Reformuler « il ne veut pas travailler » en « sa réserve d'énergie est arrivée au bout » ne relève pas de la complaisance. C'est une lecture plus juste, qui débouche sur des solutions concrètes plutôt que sur un rapport de force perdu d'avance.
L'hypotonie : un effort permanent qui ne se voit pas
L'hypotonie, c'est-à-dire un tonus musculaire de repos plus faible, est fréquemment associée à la trisomie 21. Pour l'élève, elle a une conséquence directe et sous-estimée : maintenir une posture assise stable, garder la tête droite, tenir un stylo avec la bonne pression, tout cela mobilise en continu des muscles qui fatiguent plus vite. Là où un autre enfant « oublie » son corps pendant qu'il travaille, lui doit fournir un effort de fond simplement pour rester en position d'apprendre.

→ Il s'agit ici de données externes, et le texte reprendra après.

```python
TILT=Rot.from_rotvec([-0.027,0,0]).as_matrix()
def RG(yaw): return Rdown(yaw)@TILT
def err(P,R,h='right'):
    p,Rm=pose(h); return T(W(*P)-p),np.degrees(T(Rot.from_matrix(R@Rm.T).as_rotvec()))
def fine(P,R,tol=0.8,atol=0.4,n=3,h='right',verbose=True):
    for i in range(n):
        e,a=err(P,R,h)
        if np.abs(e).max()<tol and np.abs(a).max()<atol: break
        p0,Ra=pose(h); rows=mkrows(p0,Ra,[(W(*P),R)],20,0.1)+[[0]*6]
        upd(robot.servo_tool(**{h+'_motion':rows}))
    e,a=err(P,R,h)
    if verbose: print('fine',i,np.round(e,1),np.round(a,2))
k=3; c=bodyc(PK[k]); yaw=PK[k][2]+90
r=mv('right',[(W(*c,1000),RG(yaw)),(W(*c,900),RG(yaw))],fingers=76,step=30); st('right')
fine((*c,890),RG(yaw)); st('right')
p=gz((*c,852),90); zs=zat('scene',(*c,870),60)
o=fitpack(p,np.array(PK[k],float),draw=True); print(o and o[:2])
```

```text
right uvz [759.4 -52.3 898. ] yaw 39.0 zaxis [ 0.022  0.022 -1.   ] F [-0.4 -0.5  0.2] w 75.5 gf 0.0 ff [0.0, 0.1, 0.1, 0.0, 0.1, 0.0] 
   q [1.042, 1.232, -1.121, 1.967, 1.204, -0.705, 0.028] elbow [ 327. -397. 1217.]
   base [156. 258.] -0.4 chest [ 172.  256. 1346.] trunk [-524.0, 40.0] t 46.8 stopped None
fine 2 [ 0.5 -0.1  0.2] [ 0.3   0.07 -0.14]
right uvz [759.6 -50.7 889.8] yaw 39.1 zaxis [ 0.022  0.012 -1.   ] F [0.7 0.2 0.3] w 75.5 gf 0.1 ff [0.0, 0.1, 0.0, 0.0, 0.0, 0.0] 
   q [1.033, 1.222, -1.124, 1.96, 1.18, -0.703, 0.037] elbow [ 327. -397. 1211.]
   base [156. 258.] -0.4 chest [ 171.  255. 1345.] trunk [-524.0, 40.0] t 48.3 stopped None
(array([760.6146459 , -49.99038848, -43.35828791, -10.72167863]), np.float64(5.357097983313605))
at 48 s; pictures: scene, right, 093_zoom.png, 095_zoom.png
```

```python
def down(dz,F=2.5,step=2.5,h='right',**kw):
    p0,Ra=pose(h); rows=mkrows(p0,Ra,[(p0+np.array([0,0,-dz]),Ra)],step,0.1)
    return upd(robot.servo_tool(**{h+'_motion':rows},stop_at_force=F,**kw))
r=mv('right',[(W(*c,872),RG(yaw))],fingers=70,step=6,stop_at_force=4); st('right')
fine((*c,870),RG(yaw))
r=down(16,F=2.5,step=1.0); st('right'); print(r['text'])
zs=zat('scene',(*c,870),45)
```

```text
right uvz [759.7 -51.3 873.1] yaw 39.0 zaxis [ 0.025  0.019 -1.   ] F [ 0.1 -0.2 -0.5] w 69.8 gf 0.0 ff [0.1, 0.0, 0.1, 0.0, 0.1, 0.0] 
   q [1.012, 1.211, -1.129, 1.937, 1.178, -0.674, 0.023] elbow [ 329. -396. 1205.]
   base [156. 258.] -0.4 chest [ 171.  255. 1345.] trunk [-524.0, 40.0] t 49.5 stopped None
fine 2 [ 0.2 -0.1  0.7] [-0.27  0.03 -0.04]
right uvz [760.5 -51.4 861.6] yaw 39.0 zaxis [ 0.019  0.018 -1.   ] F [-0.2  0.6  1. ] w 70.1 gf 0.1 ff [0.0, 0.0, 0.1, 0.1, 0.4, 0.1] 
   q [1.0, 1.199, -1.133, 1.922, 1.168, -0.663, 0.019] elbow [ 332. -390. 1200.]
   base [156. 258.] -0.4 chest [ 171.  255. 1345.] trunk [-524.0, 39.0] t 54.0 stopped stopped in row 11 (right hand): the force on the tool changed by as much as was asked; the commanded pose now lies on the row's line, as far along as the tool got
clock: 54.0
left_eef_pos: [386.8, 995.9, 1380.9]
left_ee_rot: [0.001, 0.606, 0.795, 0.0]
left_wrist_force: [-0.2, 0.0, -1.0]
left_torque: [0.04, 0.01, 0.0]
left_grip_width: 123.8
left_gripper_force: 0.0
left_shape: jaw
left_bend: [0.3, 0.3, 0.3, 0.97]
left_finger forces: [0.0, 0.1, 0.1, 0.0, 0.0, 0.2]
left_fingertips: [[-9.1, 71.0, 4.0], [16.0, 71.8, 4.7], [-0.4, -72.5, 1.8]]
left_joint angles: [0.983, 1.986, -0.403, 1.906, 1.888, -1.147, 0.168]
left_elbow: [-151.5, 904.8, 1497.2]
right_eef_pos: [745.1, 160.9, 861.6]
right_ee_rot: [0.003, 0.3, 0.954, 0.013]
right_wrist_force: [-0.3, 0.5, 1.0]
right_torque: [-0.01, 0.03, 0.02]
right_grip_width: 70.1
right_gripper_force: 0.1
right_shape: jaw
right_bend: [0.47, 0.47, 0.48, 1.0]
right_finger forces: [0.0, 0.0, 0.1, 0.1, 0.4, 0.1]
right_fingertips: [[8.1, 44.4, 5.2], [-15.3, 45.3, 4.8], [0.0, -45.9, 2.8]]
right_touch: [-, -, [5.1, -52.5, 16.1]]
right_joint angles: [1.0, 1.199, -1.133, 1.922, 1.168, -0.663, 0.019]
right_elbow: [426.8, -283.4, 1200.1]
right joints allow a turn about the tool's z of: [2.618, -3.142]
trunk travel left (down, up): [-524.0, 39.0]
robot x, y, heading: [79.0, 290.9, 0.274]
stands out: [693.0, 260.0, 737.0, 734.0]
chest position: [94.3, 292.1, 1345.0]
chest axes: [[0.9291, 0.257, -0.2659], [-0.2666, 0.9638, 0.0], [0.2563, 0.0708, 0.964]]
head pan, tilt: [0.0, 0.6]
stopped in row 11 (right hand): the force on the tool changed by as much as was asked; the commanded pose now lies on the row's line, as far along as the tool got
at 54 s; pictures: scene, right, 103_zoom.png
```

Cet effort ne se voit pas, ou mal. On remarque le bâillement, l'affaissement sur la table, le crayon qui glisse, sans toujours faire le lien avec le tonus. Au fil de la matinée, cette dépense posturale s'additionne à toutes les autres : c'est une des raisons pour lesquelles le décrochage survient souvent avant midi et non l'après-midi.
Ce qui aide au quotidien
Quelques ajustements simples réduisent la dépense inutile et prolongent la disponibilité de l'élève. Ils relèvent de l'aménagement de la classe et de la coordination avec les professionnels de la rééducation lorsque l'enfant est suivi.
- Vérifier l'installation : pieds bien à plat, table à la bonne hauteur, dos soutenu. Un appui stable économise de l'énergie posturale.
- Autoriser des changements de position : se lever, s'étirer, distribuer un support à la classe. Le mouvement relance le tonus au lieu de le laisser s'affaisser.
- Alléger la charge d'écriture quand elle n'est pas l'objectif de la tâche : dictée à l'adulte, étiquettes à coller, réponses à entourer.
- Coordonner avec le professionnel qui suit l'enfant — kinésithérapeute, psychomotricien, ergothérapeute — pour reprendre en classe les installations recommandées.
L'aménagement postural en classe ne remplace pas une évaluation par un professionnel de santé. Toute posture qui semble douloureuse, tout affaissement inhabituel ou toute perte d'appui nouvelle se signale à la famille et, selon l'organisation de l'école, au médecin scolaire. On observe et on transmet ; on n'improvise pas de rééducation.
Le coût cognitif : quand comprendre demande plus d'énergie
La deuxième cause de la fatigue précoce est moins visible encore, parce qu'elle se joue dans la tête de l'élève. On parle ici de saturation cognitive : le fait que le traitement de l'information consomme davantage de ressources et que ces ressources, comme une batterie, finissent par s'épuiser. Chez beaucoup d'élèves porteurs de trisomie 21, plusieurs mécanismes concourent à ce surcoût.
Un traitement plus lent
Comprendre une consigne, la retenir et la mettre en action prend plus de temps. Une consigne donnée trop vite peut être perdue, non par manque d'envie mais par vitesse de traitement insuffisante.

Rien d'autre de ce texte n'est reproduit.